Filmin hikayesini ve sinematografisini beğendim, oyunculuklar ise olağan üstü güzeldi. Filmde kasabasına dönerken avukat Robert Downey Jr kardeşimizin cipinden içinden tüm tarlalara doğru yapılan çekim filmin sinematografik harikalarından.

Taşralı ve Şehirli çatışması filmde çok iyi işlenmiş, Robert hayatını mahvettiği ve babasının bundan dolayı onu asla af ettemediği abisinin ondan arada sırada "sorun değil" demesine bile asla izin vermemesi gerçekten insanı filmin sonundaki o iç acıtan repliğe çok iyi hazırlıyor.
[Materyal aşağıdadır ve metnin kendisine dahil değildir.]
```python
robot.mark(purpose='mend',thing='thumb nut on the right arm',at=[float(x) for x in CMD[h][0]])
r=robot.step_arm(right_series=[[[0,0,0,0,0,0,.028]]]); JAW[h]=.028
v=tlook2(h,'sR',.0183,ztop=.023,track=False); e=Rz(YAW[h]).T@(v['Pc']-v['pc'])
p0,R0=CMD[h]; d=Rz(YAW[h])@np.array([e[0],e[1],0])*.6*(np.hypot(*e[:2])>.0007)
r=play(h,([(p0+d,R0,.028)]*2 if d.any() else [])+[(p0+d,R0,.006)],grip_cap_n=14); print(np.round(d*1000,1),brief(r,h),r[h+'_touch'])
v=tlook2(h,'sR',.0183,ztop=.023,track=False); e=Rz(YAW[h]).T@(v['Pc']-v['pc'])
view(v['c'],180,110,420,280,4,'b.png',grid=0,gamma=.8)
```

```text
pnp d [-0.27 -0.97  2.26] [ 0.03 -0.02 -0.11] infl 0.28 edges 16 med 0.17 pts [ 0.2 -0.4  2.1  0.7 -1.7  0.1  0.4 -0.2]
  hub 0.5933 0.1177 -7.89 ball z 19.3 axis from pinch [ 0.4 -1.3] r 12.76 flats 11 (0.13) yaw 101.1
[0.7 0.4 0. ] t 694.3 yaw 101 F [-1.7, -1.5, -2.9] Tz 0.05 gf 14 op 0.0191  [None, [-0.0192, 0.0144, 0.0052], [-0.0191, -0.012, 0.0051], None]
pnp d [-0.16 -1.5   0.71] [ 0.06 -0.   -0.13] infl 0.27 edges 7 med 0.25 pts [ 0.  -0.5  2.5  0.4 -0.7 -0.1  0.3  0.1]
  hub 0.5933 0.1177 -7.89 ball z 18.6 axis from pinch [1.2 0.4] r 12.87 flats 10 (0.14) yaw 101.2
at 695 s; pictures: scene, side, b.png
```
Filmin en güzel sahnesi, jüri seçimleri. Kamyonuzun arkasında ne yazıyordan seçiyor jüriyi avukat.
"Karım ve köpeğim kayıp, köpeğimi bulana ödül"

Filmin güzel bir tiradı da var:
"Biliyor musun, ülkenin yüzde 90'ı hayaletlere inanıyor. Yüzde 3'ten azı evrime inanıyor. Yüzde 35'i Homer Simpson'ı ve kurmaca şehrini tanıyabiliyorken yüzde 1'den azı yaratıcılarının adını biliyor. Ama, 12 Amerikan'ı jüriyi oturtup adalet beklediğinde inandığın şeyleri sorguluyorsun. Ama sık sık
doğru kararı veriyorlar."

Filmlede karakter tanırımına çok önem veririm, burada da başarılı, acımasız, şeytanın avukatı Hank Palmer karakteri tuvalette ne mal olduğunu çok iyi gösteriyor. O film boyunca farklı bir cendereden geçecek ve filmin sounda hiç sevmediği, nefret ettiği bir başkasının karakterine dönüşecek. Hank'in bu yolculuğuna çıkmanın mutlak sürükleyiciliğine, mahkeme seven sinemaseverlerin tatmasını tavsiye ediyorum.